Это было последнее, что Нидхёгг помнил ясно из того дня. Лучесвет, услышав его ответ, сильно побледнел и вдруг грохнулся оземь, лишившись чувств. Огден страшно переполошился! Он схватил юношу и стал его трясти, решив, что тот и вправду умер. Удивительно, как у Лучесвета ещё голова не оторвалась от этой тряски! Но в сознание он так и не пришёл: обморок был слишком глубокий. Нидхёгг начал паниковать, прижал юношу к себе и заметался возле логова, не зная, что ему делать, куда бежать, кого звать на помощь. Когда умирал Мальхорн, дракон уже заранее знал, что тот умрёт, потому что тот был смертельно ранен. А Лучесвет просто сказал: «И я умру» — и умер (как считал на тот момент дракон).
— Арргх! — громогласно издал Нидхёгг, но этот рёв был исполнен бессилия.

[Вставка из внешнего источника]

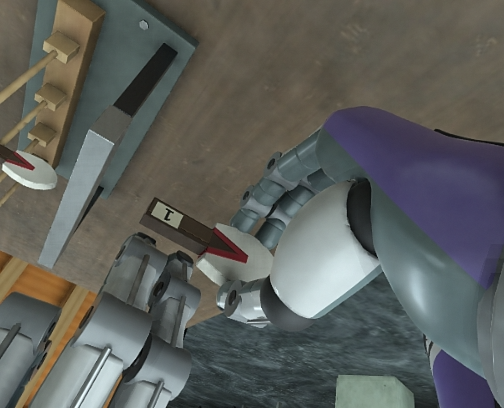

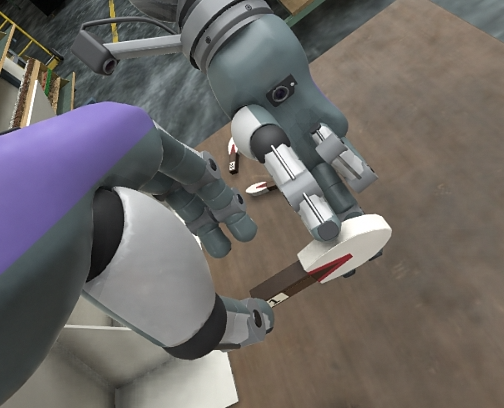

И вот тут-то он впервые в жизни открыл портал — бессознательно, бесконтрольно, неведомо куда. Воздух прямо перед ним затеплился, свился в спираль, закручиваясь против часовой стрелки, и разверзся порталом. Огден, не раздумывая, ринулся в него и оказался прямо в башне золотого дракона. Эмбер и Голденхарт вскочили, вид у Нидхёгга был встрёпанный, ошалелый, потерянный — таким дракона они ещё не видели.